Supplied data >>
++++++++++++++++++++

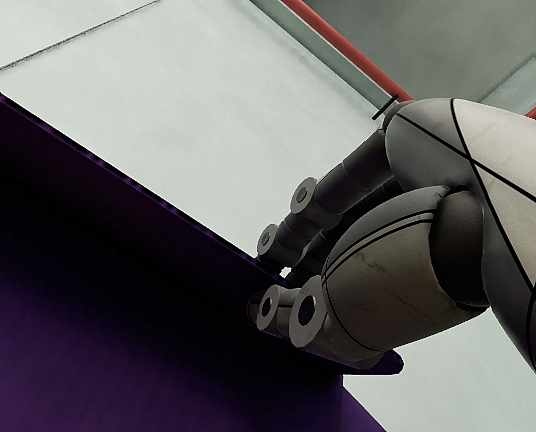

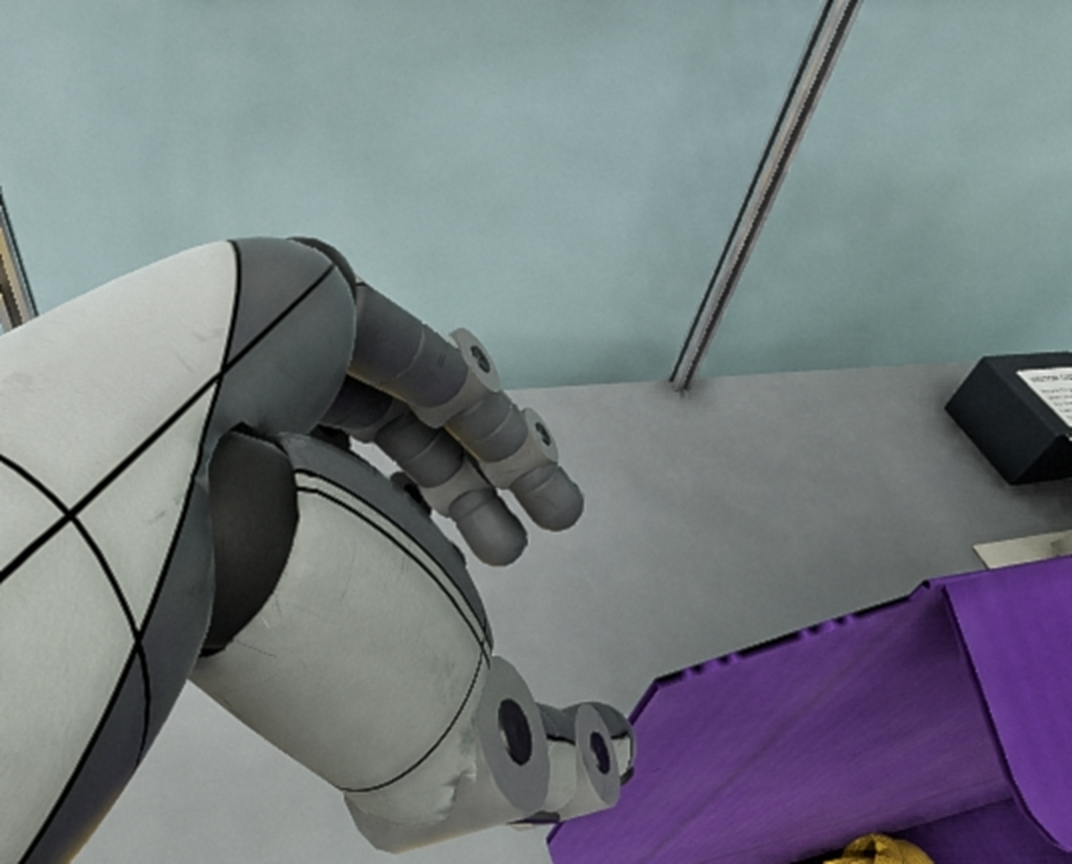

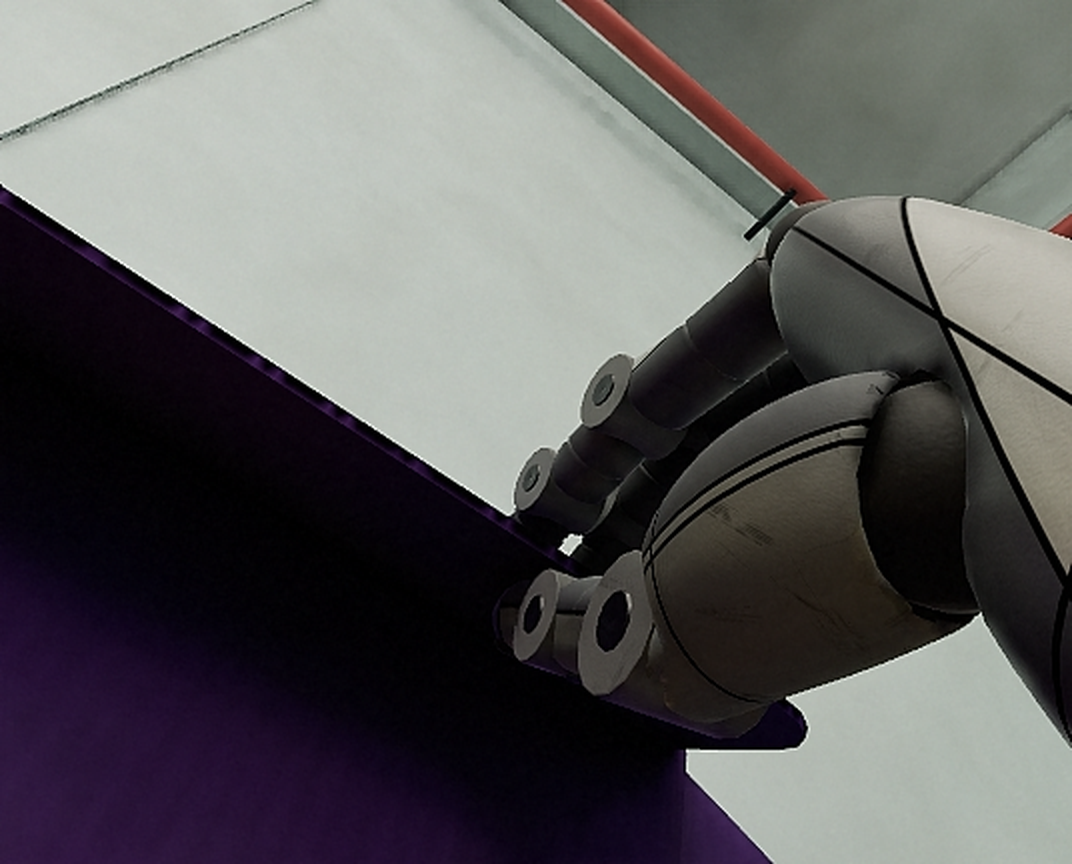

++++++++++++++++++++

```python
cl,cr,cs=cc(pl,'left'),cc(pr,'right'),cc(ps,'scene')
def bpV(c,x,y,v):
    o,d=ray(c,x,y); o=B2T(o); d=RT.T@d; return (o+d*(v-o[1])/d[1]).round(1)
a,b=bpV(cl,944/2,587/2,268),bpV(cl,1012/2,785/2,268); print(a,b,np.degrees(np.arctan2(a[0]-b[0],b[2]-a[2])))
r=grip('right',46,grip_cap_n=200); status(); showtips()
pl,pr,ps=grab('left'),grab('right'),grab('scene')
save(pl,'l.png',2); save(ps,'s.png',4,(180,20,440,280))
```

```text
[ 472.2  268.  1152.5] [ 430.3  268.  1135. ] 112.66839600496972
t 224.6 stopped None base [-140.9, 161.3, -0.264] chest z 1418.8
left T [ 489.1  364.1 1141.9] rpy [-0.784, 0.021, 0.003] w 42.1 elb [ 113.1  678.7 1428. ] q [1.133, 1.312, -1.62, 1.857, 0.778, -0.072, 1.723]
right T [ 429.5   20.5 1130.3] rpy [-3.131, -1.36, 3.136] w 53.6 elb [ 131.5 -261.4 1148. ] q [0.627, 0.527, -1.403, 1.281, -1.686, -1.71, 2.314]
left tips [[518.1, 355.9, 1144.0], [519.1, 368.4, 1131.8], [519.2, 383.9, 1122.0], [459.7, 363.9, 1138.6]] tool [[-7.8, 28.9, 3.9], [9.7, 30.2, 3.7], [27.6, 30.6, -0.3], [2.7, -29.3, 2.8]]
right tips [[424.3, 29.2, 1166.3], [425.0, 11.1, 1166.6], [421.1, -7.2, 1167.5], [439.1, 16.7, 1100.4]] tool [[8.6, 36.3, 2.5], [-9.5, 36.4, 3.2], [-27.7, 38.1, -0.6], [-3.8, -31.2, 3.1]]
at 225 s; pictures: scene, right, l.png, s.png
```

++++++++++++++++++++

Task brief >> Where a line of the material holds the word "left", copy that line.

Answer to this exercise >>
cl,cr,cs=cc(pl,'left'),cc(pr,'right'),cc(ps,'scene')
pl,pr,ps=grab('left'),grab('right'),grab('scene')
left T [ 489.1  364.1 1141.9] rpy [-0.784, 0.021, 0.003] w 42.1 elb [ 113.1  678.7 1428. ] q [1.133, 1.312, -1.62, 1.857, 0.778, -0.072, 1.723]
left tips [[518.1, 355.9, 1144.0], [519.1, 368.4, 1131.8], [519.2, 383.9, 1122.0], [459.7, 363.9, 1138.6]] tool [[-7.8, 28.9, 3.9], [9.7, 30.2, 3.7], [27.6, 30.6, -0.3], [2.7, -29.3, 2.8]]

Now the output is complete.